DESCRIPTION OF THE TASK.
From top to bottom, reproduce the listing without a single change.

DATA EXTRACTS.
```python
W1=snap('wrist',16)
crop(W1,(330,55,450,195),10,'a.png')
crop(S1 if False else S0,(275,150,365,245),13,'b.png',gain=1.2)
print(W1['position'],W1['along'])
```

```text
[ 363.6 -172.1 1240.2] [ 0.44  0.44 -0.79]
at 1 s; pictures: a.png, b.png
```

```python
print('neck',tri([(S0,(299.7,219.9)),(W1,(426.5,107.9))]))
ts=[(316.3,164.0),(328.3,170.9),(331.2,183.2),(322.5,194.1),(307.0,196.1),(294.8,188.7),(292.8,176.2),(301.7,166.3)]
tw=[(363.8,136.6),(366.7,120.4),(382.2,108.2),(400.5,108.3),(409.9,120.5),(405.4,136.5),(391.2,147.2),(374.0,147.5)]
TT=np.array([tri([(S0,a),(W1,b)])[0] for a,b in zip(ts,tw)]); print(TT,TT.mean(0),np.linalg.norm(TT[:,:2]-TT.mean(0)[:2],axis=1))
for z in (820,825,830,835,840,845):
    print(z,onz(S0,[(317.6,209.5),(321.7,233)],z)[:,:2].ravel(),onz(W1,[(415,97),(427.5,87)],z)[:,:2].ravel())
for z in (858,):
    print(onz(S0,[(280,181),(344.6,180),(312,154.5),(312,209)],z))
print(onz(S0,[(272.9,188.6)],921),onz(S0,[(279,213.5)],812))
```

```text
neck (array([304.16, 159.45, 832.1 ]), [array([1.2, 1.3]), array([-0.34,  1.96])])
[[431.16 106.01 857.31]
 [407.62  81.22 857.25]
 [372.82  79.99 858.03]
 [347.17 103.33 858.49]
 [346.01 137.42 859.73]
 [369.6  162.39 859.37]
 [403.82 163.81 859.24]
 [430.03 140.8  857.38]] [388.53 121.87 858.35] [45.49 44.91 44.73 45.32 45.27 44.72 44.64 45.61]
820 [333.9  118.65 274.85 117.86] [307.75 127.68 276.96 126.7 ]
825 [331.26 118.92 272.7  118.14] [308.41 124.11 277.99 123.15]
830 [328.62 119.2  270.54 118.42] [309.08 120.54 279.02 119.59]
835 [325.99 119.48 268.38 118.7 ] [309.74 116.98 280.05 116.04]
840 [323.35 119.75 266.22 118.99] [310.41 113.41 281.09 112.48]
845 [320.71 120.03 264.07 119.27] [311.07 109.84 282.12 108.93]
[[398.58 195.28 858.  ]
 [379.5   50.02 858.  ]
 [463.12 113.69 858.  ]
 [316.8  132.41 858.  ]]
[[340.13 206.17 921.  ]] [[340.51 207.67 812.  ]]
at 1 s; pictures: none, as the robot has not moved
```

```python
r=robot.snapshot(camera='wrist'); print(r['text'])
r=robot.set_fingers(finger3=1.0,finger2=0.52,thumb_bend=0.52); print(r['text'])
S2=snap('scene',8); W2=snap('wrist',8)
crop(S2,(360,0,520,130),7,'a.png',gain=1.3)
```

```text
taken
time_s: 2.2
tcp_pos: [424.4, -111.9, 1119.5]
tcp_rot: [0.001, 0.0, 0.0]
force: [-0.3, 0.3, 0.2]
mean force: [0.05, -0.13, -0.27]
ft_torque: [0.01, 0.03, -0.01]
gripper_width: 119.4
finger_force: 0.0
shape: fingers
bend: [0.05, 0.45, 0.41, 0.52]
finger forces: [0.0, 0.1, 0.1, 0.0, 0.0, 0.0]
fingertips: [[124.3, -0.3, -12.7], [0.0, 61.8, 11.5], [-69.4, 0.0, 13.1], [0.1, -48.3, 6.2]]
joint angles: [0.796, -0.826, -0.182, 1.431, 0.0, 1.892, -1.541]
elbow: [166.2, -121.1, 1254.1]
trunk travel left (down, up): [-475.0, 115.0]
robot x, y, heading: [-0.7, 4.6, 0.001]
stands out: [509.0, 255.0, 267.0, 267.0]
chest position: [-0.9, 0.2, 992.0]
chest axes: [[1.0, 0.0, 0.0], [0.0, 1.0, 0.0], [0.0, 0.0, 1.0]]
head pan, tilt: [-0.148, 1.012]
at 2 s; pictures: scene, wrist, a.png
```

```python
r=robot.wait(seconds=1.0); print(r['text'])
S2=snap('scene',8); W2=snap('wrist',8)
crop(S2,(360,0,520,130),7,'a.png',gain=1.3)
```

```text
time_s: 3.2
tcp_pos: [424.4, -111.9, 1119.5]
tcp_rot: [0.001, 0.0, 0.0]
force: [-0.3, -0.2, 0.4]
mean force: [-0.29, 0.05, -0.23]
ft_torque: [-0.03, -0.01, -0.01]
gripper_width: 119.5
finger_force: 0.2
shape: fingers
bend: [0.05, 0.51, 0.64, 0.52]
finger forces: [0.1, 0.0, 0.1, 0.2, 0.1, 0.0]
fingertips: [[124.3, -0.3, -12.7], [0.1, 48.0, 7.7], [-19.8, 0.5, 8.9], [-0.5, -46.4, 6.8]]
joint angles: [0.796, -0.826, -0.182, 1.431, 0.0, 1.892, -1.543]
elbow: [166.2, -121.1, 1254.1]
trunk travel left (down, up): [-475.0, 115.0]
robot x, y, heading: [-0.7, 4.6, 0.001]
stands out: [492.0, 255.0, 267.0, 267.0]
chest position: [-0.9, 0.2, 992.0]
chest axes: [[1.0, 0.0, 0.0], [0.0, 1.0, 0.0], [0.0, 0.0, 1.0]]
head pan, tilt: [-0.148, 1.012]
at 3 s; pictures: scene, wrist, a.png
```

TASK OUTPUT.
```python
W1=snap('wrist',16)
crop(W1,(330,55,450,195),10,'a.png')
crop(S1 if False else S0,(275,150,365,245),13,'b.png',gain=1.2)
print(W1['position'],W1['along'])
```

```text
[ 363.6 -172.1 1240.2] [ 0.44  0.44 -0.79]
at 1 s; pictures: a.png, b.png
```

```python
print('neck',tri([(S0,(299.7,219.9)),(W1,(426.5,107.9))]))
ts=[(316.3,164.0),(328.3,170.9),(331.2,183.2),(322.5,194.1),(307.0,196.1),(294.8,188.7),(292.8,176.2),(301.7,166.3)]
tw=[(363.8,136.6),(366.7,120.4),(382.2,108.2),(400.5,108.3),(409.9,120.5),(405.4,136.5),(391.2,147.2),(374.0,147.5)]
TT=np.array([tri([(S0,a),(W1,b)])[0] for a,b in zip(ts,tw)]); print(TT,TT.mean(0),np.linalg.norm(TT[:,:2]-TT.mean(0)[:2],axis=1))
for z in (820,825,830,835,840,845):
    print(z,onz(S0,[(317.6,209.5),(321.7,233)],z)[:,:2].ravel(),onz(W1,[(415,97),(427.5,87)],z)[:,:2].ravel())
for z in (858,):
    print(onz(S0,[(280,181),(344.6,180),(312,154.5),(312,209)],z))
print(onz(S0,[(272.9,188.6)],921),onz(S0,[(279,213.5)],812))
```

```text
neck (array([304.16, 159.45, 832.1 ]), [array([1.2, 1.3]), array([-0.34,  1.96])])
[[431.16 106.01 857.31]
 [407.62  81.22 857.25]
 [372.82  79.99 858.03]
 [347.17 103.33 858.49]
 [346.01 137.42 859.73]
 [369.6  162.39 859.37]
 [403.82 163.81 859.24]
 [430.03 140.8  857.38]] [388.53 121.87 858.35] [45.49 44.91 44.73 45.32 45.27 44.72 44.64 45.61]
820 [333.9  118.65 274.85 117.86] [307.75 127.68 276.96 126.7 ]
825 [331.26 118.92 272.7  118.14] [308.41 124.11 277.99 123.15]
830 [328.62 119.2  270.54 118.42] [309.08 120.54 279.02 119.59]
835 [325.99 119.48 268.38 118.7 ] [309.74 116.98 280.05 116.04]
840 [323.35 119.75 266.22 118.99] [310.41 113.41 281.09 112.48]
845 [320.71 120.03 264.07 119.27] [311.07 109.84 282.12 108.93]
[[398.58 195.28 858.  ]
 [379.5   50.02 858.  ]
 [463.12 113.69 858.  ]
 [316.8  132.41 858.  ]]
[[340.13 206.17 921.  ]] [[340.51 207.67 812.  ]]
at 1 s; pictures: none, as the robot has not moved
```

```python
r=robot.snapshot(camera='wrist'); print(r['text'])
r=robot.set_fingers(finger3=1.0,finger2=0.52,thumb_bend=0.52); print(r['text'])
S2=snap('scene',8); W2=snap('wrist',8)
crop(S2,(360,0,520,130),7,'a.png',gain=1.3)
```

```text
taken
time_s: 2.2
tcp_pos: [424.4, -111.9, 1119.5]
tcp_rot: [0.001, 0.0, 0.0]
force: [-0.3, 0.3, 0.2]
mean force: [0.05, -0.13, -0.27]
ft_torque: [0.01, 0.03, -0.01]
gripper_width: 119.4
finger_force: 0.0
shape: fingers
bend: [0.05, 0.45, 0.41, 0.52]
finger forces: [0.0, 0.1, 0.1, 0.0, 0.0, 0.0]
fingertips: [[124.3, -0.3, -12.7], [0.0, 61.8, 11.5], [-69.4, 0.0, 13.1], [0.1, -48.3, 6.2]]
joint angles: [0.796, -0.826, -0.182, 1.431, 0.0, 1.892, -1.541]
elbow: [166.2, -121.1, 1254.1]
trunk travel left (down, up): [-475.0, 115.0]
robot x, y, heading: [-0.7, 4.6, 0.001]
stands out: [509.0, 255.0, 267.0, 267.0]
chest position: [-0.9, 0.2, 992.0]
chest axes: [[1.0, 0.0, 0.0], [0.0, 1.0, 0.0], [0.0, 0.0, 1.0]]
head pan, tilt: [-0.148, 1.012]
at 2 s; pictures: scene, wrist, a.png
```

```python
r=robot.wait(seconds=1.0); print(r['text'])
S2=snap('scene',8); W2=snap('wrist',8)
crop(S2,(360,0,520,130),7,'a.png',gain=1.3)
```

```text
time_s: 3.2
tcp_pos: [424.4, -111.9, 1119.5]
tcp_rot: [0.001, 0.0, 0.0]
force: [-0.3, -0.2, 0.4]
mean force: [-0.29, 0.05, -0.23]
ft_torque: [-0.03, -0.01, -0.01]
gripper_width: 119.5
finger_force: 0.2
shape: fingers
bend: [0.05, 0.51, 0.64, 0.52]
finger forces: [0.1, 0.0, 0.1, 0.2, 0.1, 0.0]
fingertips: [[124.3, -0.3, -12.7], [0.1, 48.0, 7.7], [-19.8, 0.5, 8.9], [-0.5, -46.4, 6.8]]
joint angles: [0.796, -0.826, -0.182, 1.431, 0.0, 1.892, -1.543]
elbow: [166.2, -121.1, 1254.1]
trunk travel left (down, up): [-475.0, 115.0]
robot x, y, heading: [-0.7, 4.6, 0.001]
stands out: [492.0, 255.0, 267.0, 267.0]
chest position: [-0.9, 0.2, 992.0]
chest axes: [[1.0, 0.0, 0.0], [0.0, 1.0, 0.0], [0.0, 0.0, 1.0]]
head pan, tilt: [-0.148, 1.012]
at 3 s; pictures: scene, wrist, a.png
```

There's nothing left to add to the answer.